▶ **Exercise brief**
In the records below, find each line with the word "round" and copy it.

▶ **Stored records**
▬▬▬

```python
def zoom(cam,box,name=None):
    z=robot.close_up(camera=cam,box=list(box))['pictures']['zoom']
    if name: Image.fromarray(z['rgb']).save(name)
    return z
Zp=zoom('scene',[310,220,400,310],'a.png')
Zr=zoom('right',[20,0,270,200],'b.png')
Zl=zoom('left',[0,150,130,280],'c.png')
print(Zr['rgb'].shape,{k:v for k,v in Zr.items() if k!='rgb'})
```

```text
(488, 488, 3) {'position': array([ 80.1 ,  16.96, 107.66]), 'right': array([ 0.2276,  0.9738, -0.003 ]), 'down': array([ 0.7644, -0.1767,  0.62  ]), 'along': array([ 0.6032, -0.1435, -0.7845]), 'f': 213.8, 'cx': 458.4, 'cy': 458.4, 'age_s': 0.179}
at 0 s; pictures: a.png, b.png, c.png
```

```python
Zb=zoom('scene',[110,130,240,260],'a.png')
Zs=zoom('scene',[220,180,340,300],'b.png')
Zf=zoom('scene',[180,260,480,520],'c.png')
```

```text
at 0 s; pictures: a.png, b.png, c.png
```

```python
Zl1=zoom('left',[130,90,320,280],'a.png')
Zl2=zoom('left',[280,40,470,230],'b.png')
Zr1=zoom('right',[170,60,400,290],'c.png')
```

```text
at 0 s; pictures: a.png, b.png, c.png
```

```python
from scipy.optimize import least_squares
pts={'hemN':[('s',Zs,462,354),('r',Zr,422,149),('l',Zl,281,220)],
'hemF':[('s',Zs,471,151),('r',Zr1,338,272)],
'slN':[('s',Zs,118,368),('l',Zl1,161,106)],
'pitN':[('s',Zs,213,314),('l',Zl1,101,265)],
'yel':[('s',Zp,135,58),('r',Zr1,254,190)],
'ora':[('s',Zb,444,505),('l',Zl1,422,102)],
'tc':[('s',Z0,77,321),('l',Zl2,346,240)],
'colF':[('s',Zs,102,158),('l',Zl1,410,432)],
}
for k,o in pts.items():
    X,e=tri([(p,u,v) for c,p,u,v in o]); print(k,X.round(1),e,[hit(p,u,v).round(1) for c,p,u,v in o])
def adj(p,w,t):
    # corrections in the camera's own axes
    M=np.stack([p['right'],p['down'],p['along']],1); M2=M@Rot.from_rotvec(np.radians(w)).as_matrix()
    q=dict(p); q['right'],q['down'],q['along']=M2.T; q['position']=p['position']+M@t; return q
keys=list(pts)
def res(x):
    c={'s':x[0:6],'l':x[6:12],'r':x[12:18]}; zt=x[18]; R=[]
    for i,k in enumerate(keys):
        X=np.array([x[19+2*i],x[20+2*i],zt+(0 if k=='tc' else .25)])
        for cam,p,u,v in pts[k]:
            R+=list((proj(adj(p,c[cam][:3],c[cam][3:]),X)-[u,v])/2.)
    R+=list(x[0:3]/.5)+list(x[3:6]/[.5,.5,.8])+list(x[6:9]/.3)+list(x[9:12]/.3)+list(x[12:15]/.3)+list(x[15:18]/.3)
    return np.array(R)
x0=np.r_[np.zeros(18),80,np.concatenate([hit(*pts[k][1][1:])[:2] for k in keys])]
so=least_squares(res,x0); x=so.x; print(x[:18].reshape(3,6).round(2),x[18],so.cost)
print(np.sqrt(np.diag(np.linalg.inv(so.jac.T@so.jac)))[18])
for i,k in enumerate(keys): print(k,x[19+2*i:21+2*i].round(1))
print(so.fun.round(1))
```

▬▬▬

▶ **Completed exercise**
    X,e=tri([(p,u,v) for c,p,u,v in o]); print(k,X.round(1),e,[hit(p,u,v).round(1) for c,p,u,v in o])
so=least_squares(res,x0); x=so.x; print(x[:18].reshape(3,6).round(2),x[18],so.cost)
for i,k in enumerate(keys): print(k,x[19+2*i:21+2*i].round(1))
print(so.fun.round(1))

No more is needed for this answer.